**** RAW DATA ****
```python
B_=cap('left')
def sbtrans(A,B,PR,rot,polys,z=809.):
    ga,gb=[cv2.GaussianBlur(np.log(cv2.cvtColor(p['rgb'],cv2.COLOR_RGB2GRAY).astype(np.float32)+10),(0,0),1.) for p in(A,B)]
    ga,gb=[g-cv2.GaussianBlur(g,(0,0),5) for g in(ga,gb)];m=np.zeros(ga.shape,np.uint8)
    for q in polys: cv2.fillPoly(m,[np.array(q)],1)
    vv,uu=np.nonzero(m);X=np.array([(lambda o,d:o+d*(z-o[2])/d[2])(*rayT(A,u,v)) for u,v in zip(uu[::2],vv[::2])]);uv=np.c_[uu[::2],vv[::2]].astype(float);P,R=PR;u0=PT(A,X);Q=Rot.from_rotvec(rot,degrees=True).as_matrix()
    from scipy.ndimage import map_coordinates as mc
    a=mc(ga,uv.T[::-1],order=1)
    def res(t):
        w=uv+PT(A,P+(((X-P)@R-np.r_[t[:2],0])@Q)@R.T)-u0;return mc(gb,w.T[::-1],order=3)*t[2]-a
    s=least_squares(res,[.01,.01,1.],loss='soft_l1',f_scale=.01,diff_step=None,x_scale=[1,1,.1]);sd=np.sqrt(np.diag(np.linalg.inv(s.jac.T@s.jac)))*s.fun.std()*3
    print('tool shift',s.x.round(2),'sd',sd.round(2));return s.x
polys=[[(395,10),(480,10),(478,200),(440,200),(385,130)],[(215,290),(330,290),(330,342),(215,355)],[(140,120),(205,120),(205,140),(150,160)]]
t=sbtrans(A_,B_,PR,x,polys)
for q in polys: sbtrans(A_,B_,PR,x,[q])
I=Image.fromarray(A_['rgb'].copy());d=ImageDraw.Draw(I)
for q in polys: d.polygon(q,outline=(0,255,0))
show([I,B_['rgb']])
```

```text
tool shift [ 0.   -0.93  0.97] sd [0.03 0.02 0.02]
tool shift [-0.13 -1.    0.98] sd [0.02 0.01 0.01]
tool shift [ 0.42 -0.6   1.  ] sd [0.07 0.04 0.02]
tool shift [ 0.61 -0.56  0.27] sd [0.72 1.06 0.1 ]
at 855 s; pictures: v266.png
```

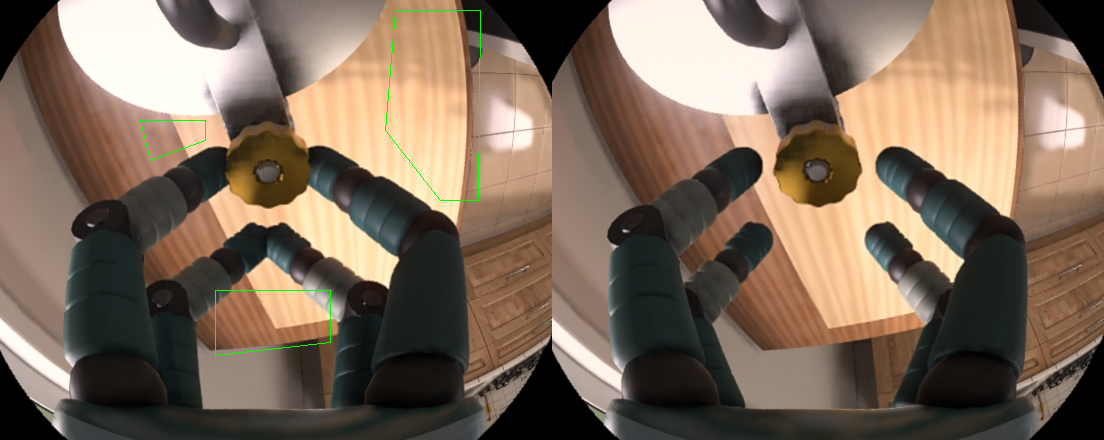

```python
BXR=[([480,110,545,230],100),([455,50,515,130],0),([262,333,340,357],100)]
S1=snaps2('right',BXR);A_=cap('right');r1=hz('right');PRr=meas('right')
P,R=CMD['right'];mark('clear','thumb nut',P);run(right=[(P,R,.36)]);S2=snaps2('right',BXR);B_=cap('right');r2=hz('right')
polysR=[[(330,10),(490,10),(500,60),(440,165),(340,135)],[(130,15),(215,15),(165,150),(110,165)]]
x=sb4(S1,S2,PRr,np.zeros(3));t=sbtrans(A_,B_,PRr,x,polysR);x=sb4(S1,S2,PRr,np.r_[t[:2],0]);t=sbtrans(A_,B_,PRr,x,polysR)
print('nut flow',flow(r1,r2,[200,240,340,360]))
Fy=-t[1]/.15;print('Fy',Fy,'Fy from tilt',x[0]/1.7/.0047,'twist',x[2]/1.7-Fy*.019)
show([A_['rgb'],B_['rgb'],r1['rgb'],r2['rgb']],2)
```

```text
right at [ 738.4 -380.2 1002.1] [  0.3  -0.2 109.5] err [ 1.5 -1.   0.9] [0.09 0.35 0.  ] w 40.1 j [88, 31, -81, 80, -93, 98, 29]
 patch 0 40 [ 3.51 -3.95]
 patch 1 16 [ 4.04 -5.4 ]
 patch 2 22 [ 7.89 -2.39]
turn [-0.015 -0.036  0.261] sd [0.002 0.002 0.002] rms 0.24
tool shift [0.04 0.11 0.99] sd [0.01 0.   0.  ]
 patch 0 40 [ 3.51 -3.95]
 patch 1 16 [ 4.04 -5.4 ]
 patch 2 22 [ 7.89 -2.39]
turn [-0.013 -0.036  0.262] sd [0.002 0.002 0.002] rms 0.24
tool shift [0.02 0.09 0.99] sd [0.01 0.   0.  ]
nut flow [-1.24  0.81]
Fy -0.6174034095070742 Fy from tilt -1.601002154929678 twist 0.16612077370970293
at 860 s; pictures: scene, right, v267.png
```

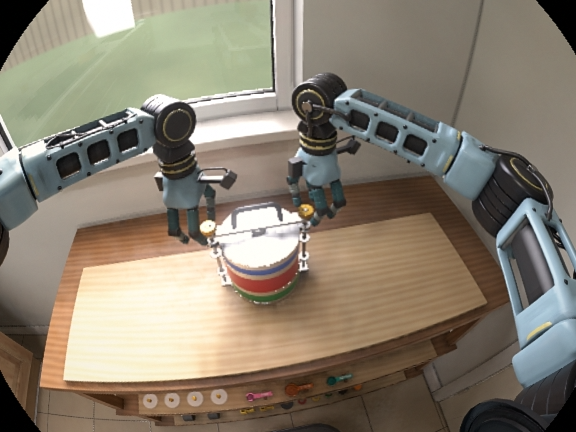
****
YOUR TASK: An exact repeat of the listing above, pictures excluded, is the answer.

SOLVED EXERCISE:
```python
B_=cap('left')
def sbtrans(A,B,PR,rot,polys,z=809.):
    ga,gb=[cv2.GaussianBlur(np.log(cv2.cvtColor(p['rgb'],cv2.COLOR_RGB2GRAY).astype(np.float32)+10),(0,0),1.) for p in(A,B)]
    ga,gb=[g-cv2.GaussianBlur(g,(0,0),5) for g in(ga,gb)];m=np.zeros(ga.shape,np.uint8)
    for q in polys: cv2.fillPoly(m,[np.array(q)],1)
    vv,uu=np.nonzero(m);X=np.array([(lambda o,d:o+d*(z-o[2])/d[2])(*rayT(A,u,v)) for u,v in zip(uu[::2],vv[::2])]);uv=np.c_[uu[::2],vv[::2]].astype(float);P,R=PR;u0=PT(A,X);Q=Rot.from_rotvec(rot,degrees=True).as_matrix()
    from scipy.ndimage import map_coordinates as mc
    a=mc(ga,uv.T[::-1],order=1)
    def res(t):
        w=uv+PT(A,P+(((X-P)@R-np.r_[t[:2],0])@Q)@R.T)-u0;return mc(gb,w.T[::-1],order=3)*t[2]-a
    s=least_squares(res,[.01,.01,1.],loss='soft_l1',f_scale=.01,diff_step=None,x_scale=[1,1,.1]);sd=np.sqrt(np.diag(np.linalg.inv(s.jac.T@s.jac)))*s.fun.std()*3
    print('tool shift',s.x.round(2),'sd',sd.round(2));return s.x
polys=[[(395,10),(480,10),(478,200),(440,200),(385,130)],[(215,290),(330,290),(330,342),(215,355)],[(140,120),(205,120),(205,140),(150,160)]]
t=sbtrans(A_,B_,PR,x,polys)
for q in polys: sbtrans(A_,B_,PR,x,[q])
I=Image.fromarray(A_['rgb'].copy());d=ImageDraw.Draw(I)
for q in polys: d.polygon(q,outline=(0,255,0))
show([I,B_['rgb']])
```

```text
tool shift [ 0.   -0.93  0.97] sd [0.03 0.02 0.02]
tool shift [-0.13 -1.    0.98] sd [0.02 0.01 0.01]
tool shift [ 0.42 -0.6   1.  ] sd [0.07 0.04 0.02]
tool shift [ 0.61 -0.56  0.27] sd [0.72 1.06 0.1 ]
at 855 s; pictures: v266.png
```


```python
BXR=[([480,110,545,230],100),([455,50,515,130],0),([262,333,340,357],100)]
S1=snaps2('right',BXR);A_=cap('right');r1=hz('right');PRr=meas('right')
P,R=CMD['right'];mark('clear','thumb nut',P);run(right=[(P,R,.36)]);S2=snaps2('right',BXR);B_=cap('right');r2=hz('right')
polysR=[[(330,10),(490,10),(500,60),(440,165),(340,135)],[(130,15),(215,15),(165,150),(110,165)]]
x=sb4(S1,S2,PRr,np.zeros(3));t=sbtrans(A_,B_,PRr,x,polysR);x=sb4(S1,S2,PRr,np.r_[t[:2],0]);t=sbtrans(A_,B_,PRr,x,polysR)
print('nut flow',flow(r1,r2,[200,240,340,360]))
Fy=-t[1]/.15;print('Fy',Fy,'Fy from tilt',x[0]/1.7/.0047,'twist',x[2]/1.7-Fy*.019)
show([A_['rgb'],B_['rgb'],r1['rgb'],r2['rgb']],2)
```

```text
right at [ 738.4 -380.2 1002.1] [  0.3  -0.2 109.5] err [ 1.5 -1.   0.9] [0.09 0.35 0.  ] w 40.1 j [88, 31, -81, 80, -93, 98, 29]
 patch 0 40 [ 3.51 -3.95]
 patch 1 16 [ 4.04 -5.4 ]
 patch 2 22 [ 7.89 -2.39]
turn [-0.015 -0.036  0.261] sd [0.002 0.002 0.002] rms 0.24
tool shift [0.04 0.11 0.99] sd [0.01 0.   0.  ]
 patch 0 40 [ 3.51 -3.95]
 patch 1 16 [ 4.04 -5.4 ]
 patch 2 22 [ 7.89 -2.39]
turn [-0.013 -0.036  0.262] sd [0.002 0.002 0.002] rms 0.24
tool shift [0.02 0.09 0.99] sd [0.01 0.   0.  ]
nut flow [-1.24  0.81]
Fy -0.6174034095070742 Fy from tilt -1.601002154929678 twist 0.16612077370970293
at 860 s; pictures: scene, right, v267.png
```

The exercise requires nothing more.